Wayne King on 31 Oct 2012
To make it a bit more clear: The fft results have a sampling rate of 100Hz: 100Hz, 200Hz, 300Hz,...1e8Hz When I plot the spectrum logarithmically the range between 100 and 1000Hz has 9 samples (ok) between 1000 and 10000Hz has 90 samples (ok) between 10000 and 100000Hz has 900 samples (still ok, starts getting too much) between 1e7 and 1e8Hz has 900000 samples (way too much)
You do not mean sampling rate. You mean frequency resolution. Specifically, you mean the spacing between DFT bins is 100 Hz.
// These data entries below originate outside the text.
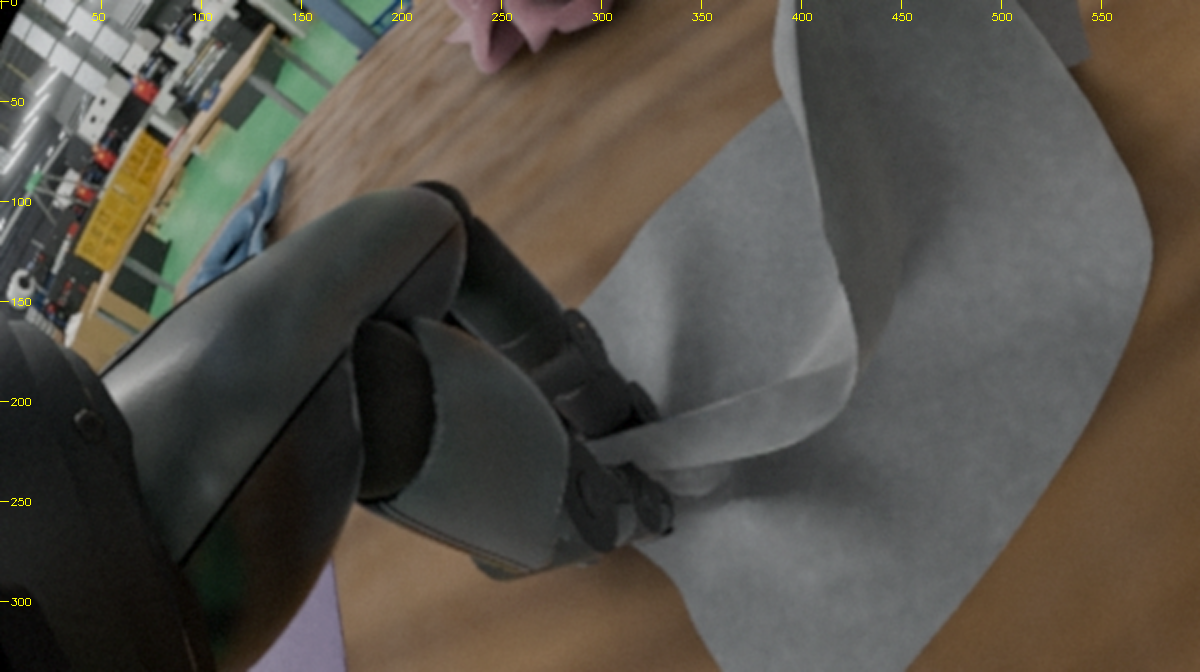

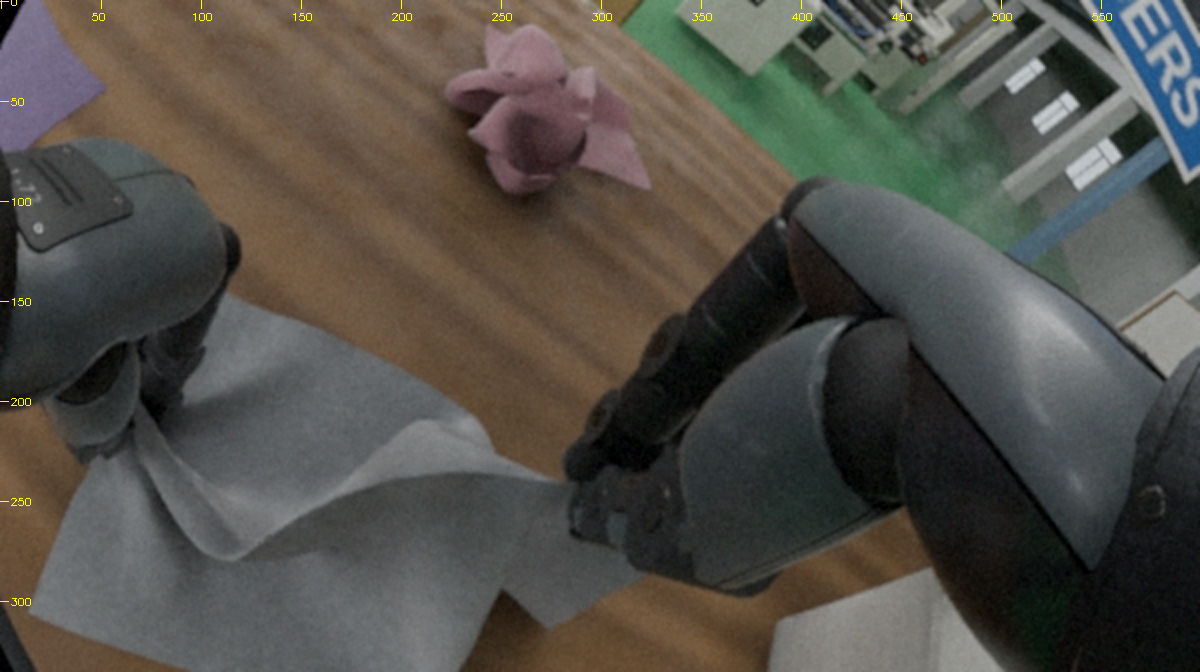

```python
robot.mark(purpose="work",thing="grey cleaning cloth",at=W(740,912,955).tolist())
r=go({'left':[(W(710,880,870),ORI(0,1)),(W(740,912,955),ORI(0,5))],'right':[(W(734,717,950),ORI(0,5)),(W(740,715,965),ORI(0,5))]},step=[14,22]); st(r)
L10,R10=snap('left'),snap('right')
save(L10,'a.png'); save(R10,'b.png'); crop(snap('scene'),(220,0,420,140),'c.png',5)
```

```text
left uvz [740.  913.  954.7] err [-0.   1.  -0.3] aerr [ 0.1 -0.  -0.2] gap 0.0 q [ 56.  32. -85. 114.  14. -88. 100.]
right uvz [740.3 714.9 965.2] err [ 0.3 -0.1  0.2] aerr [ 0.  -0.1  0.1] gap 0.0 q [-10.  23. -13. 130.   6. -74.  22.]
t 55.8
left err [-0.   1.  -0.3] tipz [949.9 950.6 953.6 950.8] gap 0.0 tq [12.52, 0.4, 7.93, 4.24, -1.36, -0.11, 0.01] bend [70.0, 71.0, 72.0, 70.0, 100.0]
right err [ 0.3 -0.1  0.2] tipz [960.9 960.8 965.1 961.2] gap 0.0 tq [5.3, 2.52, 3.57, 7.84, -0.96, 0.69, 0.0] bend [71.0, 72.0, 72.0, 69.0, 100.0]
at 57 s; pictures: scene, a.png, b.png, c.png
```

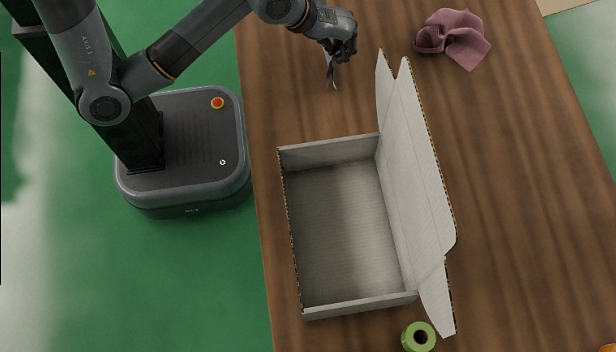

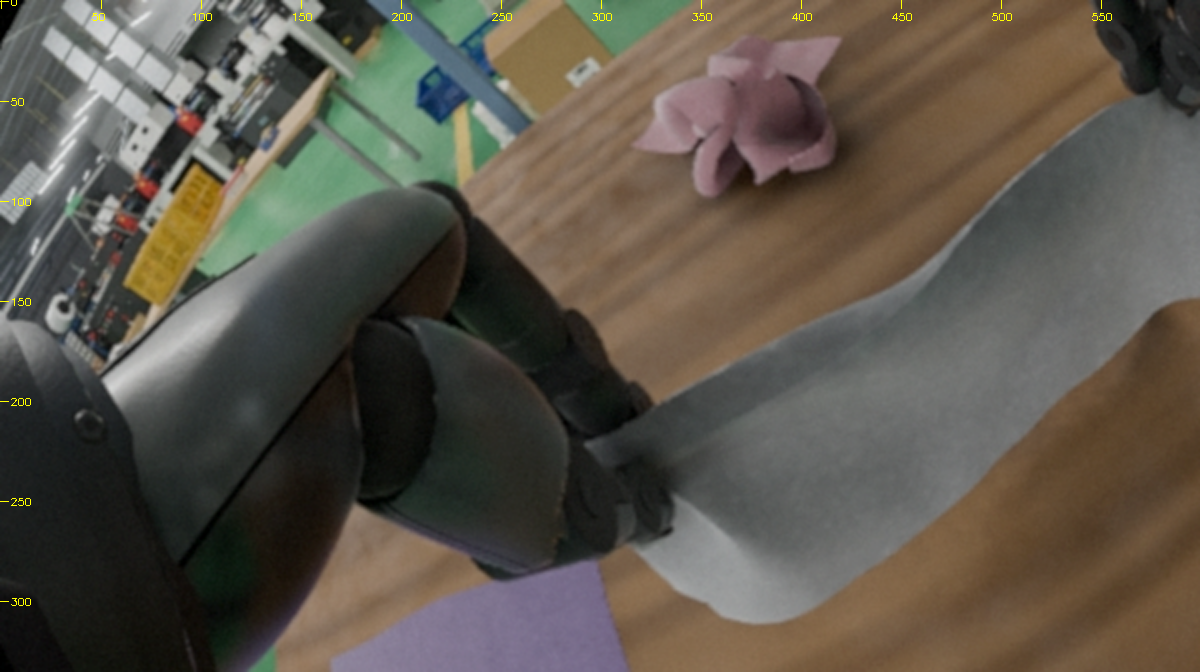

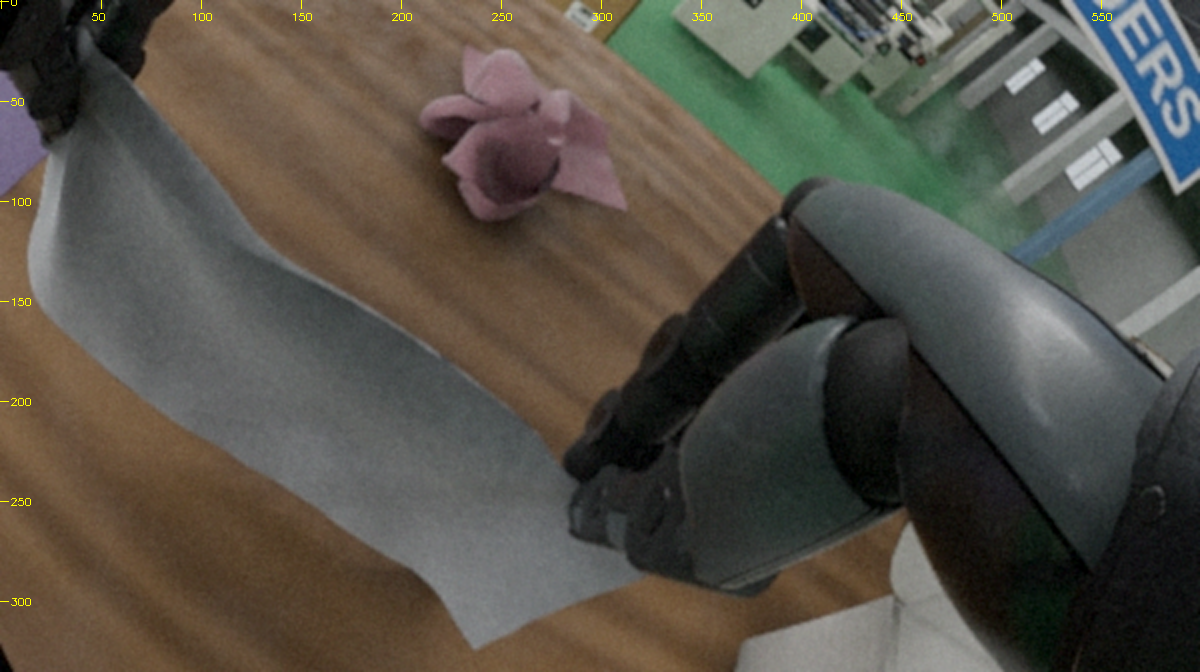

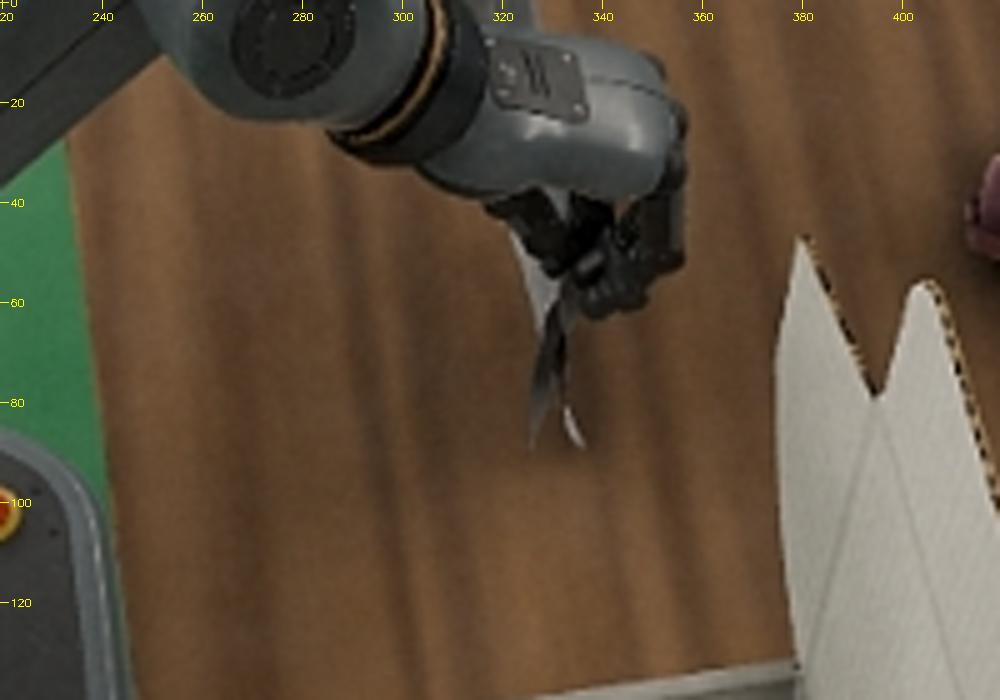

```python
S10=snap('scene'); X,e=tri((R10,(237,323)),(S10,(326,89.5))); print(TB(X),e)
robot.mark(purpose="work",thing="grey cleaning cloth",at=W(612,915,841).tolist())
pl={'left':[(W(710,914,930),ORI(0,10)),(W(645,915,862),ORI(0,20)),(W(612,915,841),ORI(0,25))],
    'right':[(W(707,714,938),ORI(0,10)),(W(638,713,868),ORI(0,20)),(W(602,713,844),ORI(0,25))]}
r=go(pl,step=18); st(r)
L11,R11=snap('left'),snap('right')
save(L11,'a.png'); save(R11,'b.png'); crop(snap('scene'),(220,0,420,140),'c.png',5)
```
Have you seen my suggestion of goertzel.m?

Dr. Seis on 31 Oct 2012
A possible workaround since you want to compute and retain ALL frequencies, but only plot a subset. You can try plotting a subset of your data so that you keep more low frequency points and ignore more high frequency points by:
N = 1000; % Number of samples you want to plot
f_begin = 1e2; f_end = 1e8;
log10_df = (log10(f_end)-log10(f_begin))/N;
new_f = 10 .^ (log10(f_begin) : log10_df : log10(f_end));
Then plot:
plot(new_f,interp1(OLD_Frequencies_1e2_to_1e8, OLD_Amplitudes_1e2_to_1e8, new_f)
If you don't want to interpolate, then you can either try to find the index associated with the closest matching frequency OR possibly try to take an average of the amplitude data around the matching frequency.